Many believe the decline is the result of a ban by the Johor fatwa committee in 2009, forbidding all Muslims from engaging in the art for contradicting Islamic principles.
However, cultural activist and art professor Mohamed Ghouse Nasuruddin says the dance has lost relevance to ordinary life and cannot compete with new forms of modern entertainment which have attracted the young.
He said many other traditional performing arts are also being challenged and undermined by changes in lifestyles and artistic tastes.

“These traditional performances thrived in rural agrarian settings but they don’t fit in the urban setting and new entertainment attractions that are consonant with the hip and hop culture of the younger set,” he told FMT.
“The authorities could undertake efforts to make the dance popular, as a co-curricular activity in schools and through competitions. But, really, it is a matter of priority.”
Asked about the influence of the fatwa, Eddin Khoo, executive director of the Pusaka cultural organisation, said: “Ask the question of why something so rooted in the spread of Islam such as the ‘kuda kepang’ is today viewed as illegitimate. The point is to understand religion as a dynamic force that is always evolving and to identify what the power struggle in religion is today.”

What is ‘kuda kepang’?
Also referred to as “kuda lumping”, the dance, which originated in Java, is closely related to the Islamic mystical tradition which expanded throughout Southeast Asia. It is largely performed in Johor by communities of Javanese lineage, particularly in Batu Pahat and Muar.
A troupe of nine to 13 dancers perform on hobby horses made of pleated rattan while in a trance, accompanied by a rich rendition of traditional music played with gamelan instruments.

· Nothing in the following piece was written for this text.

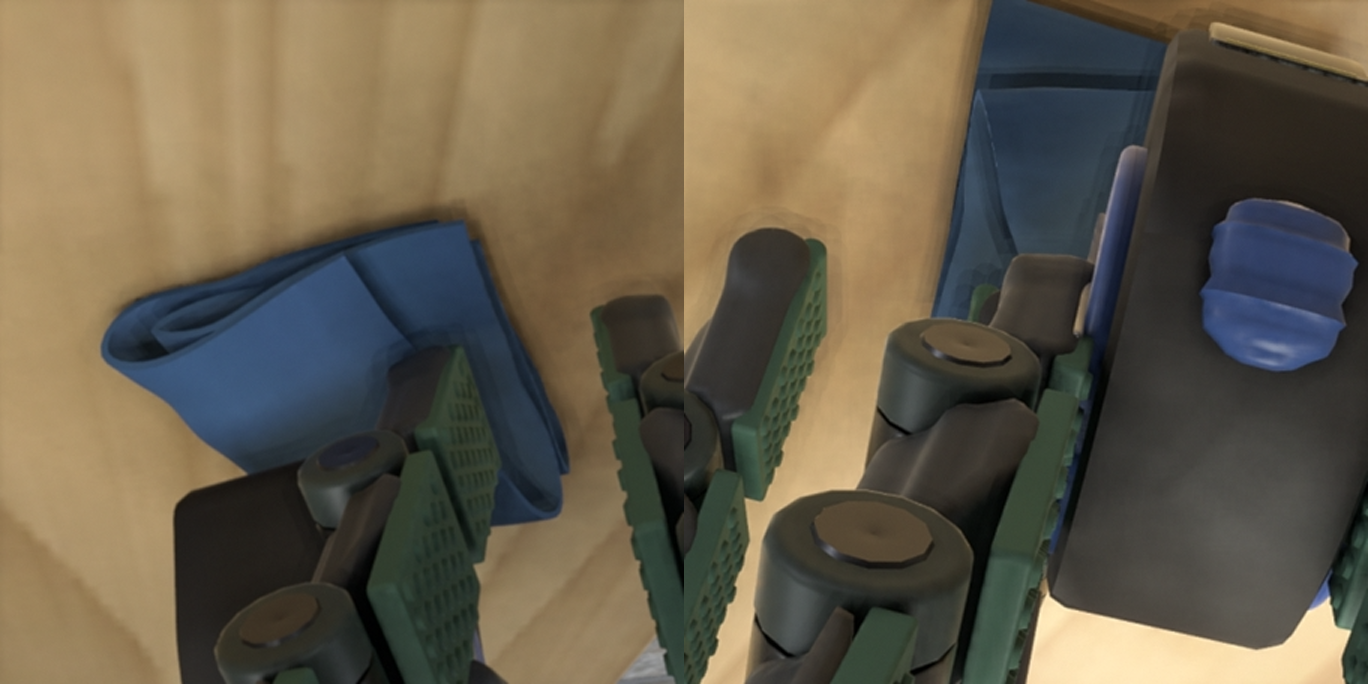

The troupe consists of a danyang (leader), bujang ganong (a masked dancer), barongan (dancers portraying tiger and snake-like creatures), and a bomoh, who is in charge of the spiritual part of the performance.
Khoo said many practitioners trace the origins of the “kuda kepang” to the Wali Songo, the nine saints of Java, who played a significant role in the dissemination of Islam in the interior of Java, while some sources place the dance in the context of the anti-colonial struggles of the Javanese people against the Dutch in the 17th century.
“The warrior-like gestures and galloping rhythms partly re-enact the troops of the sultanate of Mataram as well as the cavalry of Diponegoro, a Javanese prince who valiantly fought Dutch colonial forces in the Java War,” Khoo said.

The future of ‘kuda kepang’
The dance is performed today at many cultural and art events without its mystic elements, but Khoo feels many are not bothered to view such “sanctioned” performances.
“If the dance, which is so deeply embedded in aspects of the mystical, is deprived of that aspect, what remains is a gathering of men appearing to stride and play upon a straw hobby horse.
“It is the mysticism that lends the tradition depth and beauty so the question I would like to proffer is why do we now have a problem with mysticism, which has shaped and created the philosophical basis for our communities?” he said.
Khoo worked closely with the Kumpulan Kuda Kepang Parit Raja, one of the most sophisticated “kuda kepang” troupes in the region, for over a decade.
He said the problem was that culture had become the subject of edict and legislation.
“Practitioners are not consulted about what it is they practise, and how they perceive what they practise. There is a puritanical streak that is permeating all religions, and this is what needs to be understood and grappled with. Faith is a matter of lived experience, not just edicts,” he said.
Khoo said Pusaka carries out research and documents the ritual arts, and assists in creating financial foundations for these traditions to be passed from one generation to another.
“We cannot understand these arts in the way we understand modern arts. Traditions like the ‘kuda kepang’ are not merely a matter of song and dance, they encapsulate belief systems and provide much insight into our history as a people, in all our diversity,” he said.